A.LI1, T. M. NG2, A. CHOW2
MOH Holdings Pte Ltd (MOHH)1, Tan Tock Seng Hospital2
Early identification of bacteremia is a critical first step in guidance of prompt, appropriate and prudent antimicrobial therapy. Artificial Intelligence (AI) techniques can complement conventional regression models in identifying early critical predictors of bacteremia.
We included a cohort of 39,029 patients who were admitted to Tan Tock Seng Hospital and had blood cultures done, 2016-2017. Of which, n=4,350 (11.1%) patients were confirmed to have bacteremia with positive blood cultures.
We selected 38 features from demographical, clinical, vital signs and laboratory data available within the first 12 hours of admission, as inputs into models predicting for bacteremia. Following AI models were explored: eXtreme Gradient Boosting (XGBoost), Gradient Boosting (GBoost), Random Forest (RanFor), MultiLayer Perceptron (MLP) neural networks. Logistic regression (LogReg) model was applied as a baseline for comparison. Repeated 5 fold cross validation and training were performed on 70% of the cohort. Model performance was tested and compared on 30% of the cohort. SHapley Additive exPlanations (SHAP) was applied on the best performing AI model for interpretation of early predictors of bacteremia.

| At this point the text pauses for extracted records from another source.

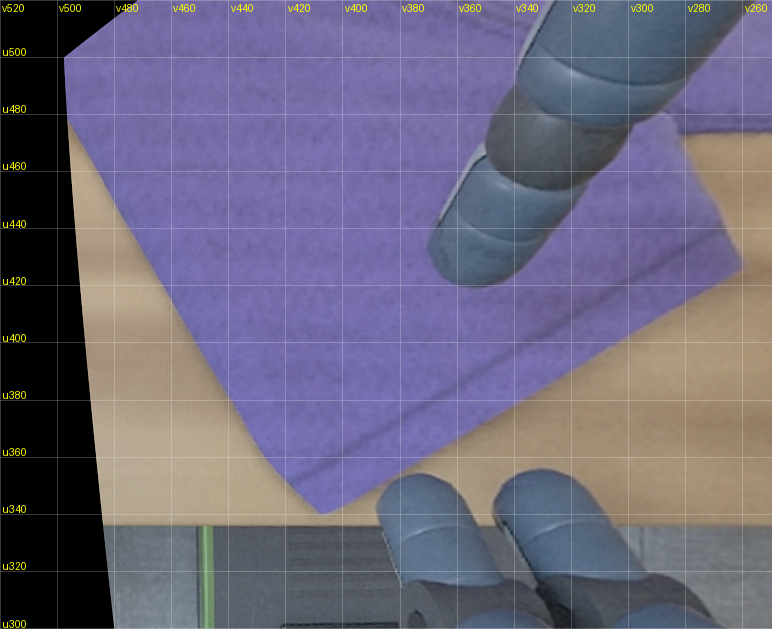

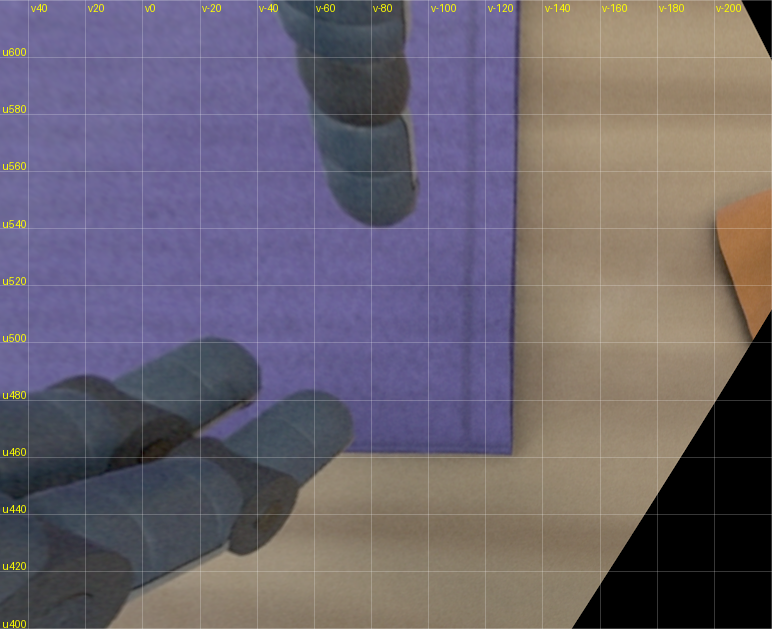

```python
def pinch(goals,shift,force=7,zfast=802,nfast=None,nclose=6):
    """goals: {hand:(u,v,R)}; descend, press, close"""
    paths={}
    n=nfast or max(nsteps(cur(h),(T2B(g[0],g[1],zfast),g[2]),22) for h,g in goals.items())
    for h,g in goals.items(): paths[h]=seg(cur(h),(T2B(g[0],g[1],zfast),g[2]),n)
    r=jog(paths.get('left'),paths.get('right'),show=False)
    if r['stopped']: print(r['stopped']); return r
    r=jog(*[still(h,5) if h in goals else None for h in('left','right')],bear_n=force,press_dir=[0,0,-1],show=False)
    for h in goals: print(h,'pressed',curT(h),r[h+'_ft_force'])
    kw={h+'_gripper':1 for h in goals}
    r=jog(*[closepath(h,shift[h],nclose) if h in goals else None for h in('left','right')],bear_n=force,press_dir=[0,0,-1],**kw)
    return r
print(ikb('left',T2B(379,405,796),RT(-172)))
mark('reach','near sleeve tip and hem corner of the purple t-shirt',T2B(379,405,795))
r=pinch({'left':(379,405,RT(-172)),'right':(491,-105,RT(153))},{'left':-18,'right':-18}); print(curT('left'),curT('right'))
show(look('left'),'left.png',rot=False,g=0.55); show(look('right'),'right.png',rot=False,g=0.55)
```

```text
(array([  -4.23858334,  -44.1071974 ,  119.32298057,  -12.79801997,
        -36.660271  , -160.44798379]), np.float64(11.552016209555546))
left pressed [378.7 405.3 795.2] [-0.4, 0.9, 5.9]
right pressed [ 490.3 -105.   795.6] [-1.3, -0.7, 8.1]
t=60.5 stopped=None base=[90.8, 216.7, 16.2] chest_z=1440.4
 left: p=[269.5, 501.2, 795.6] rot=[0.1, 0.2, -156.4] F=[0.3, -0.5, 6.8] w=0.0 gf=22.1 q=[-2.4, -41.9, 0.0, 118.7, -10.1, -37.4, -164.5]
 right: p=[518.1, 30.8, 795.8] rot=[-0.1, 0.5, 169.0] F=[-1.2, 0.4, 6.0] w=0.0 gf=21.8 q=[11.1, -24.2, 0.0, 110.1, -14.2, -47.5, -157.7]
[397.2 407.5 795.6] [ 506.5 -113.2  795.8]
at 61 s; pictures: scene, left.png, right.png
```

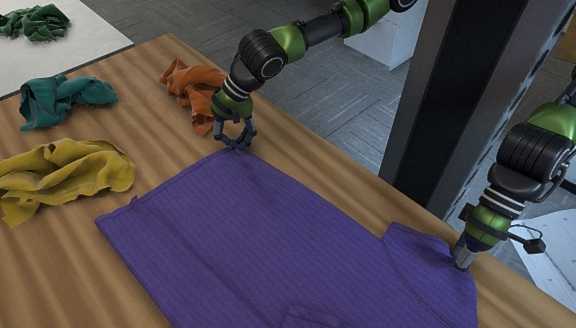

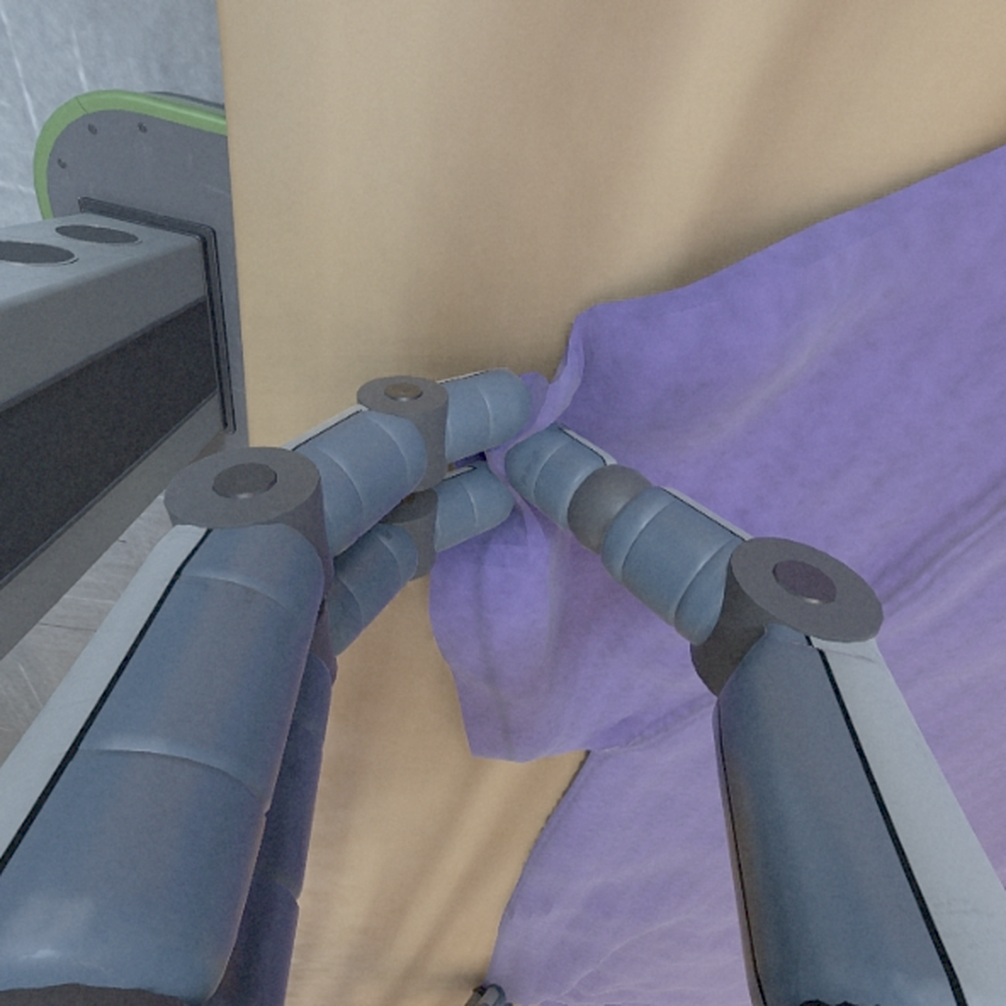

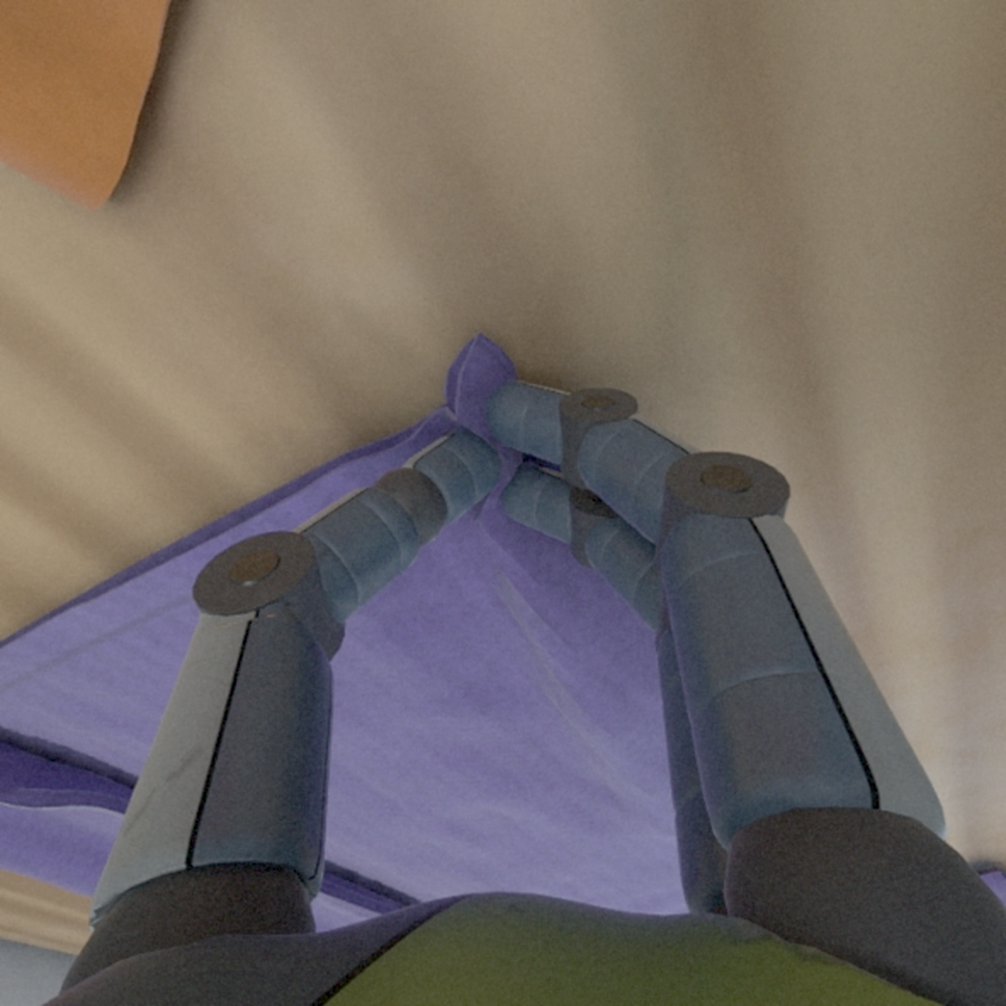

XGBoost was found to be the best performing model with Area Under Receiver Operator Curve of 0.797 (LogReg: 0.754, GBoost: 0.791, RanFor: 0.789, MLP NN: 0.773) and Area Under Precision Recall Curve of 0.412 (LogReg: 0.362). SHAP identified the following top predictive features and their associated value range: Procalcitonin (>1.03ug/L), %Neutrophils (>83.7%), temperature (>37.5?) and CRP (>42.9mg/L).
High performing AI models can be applied on routinely available clinical data for bacteremia prediction in the first 12 hours of admission.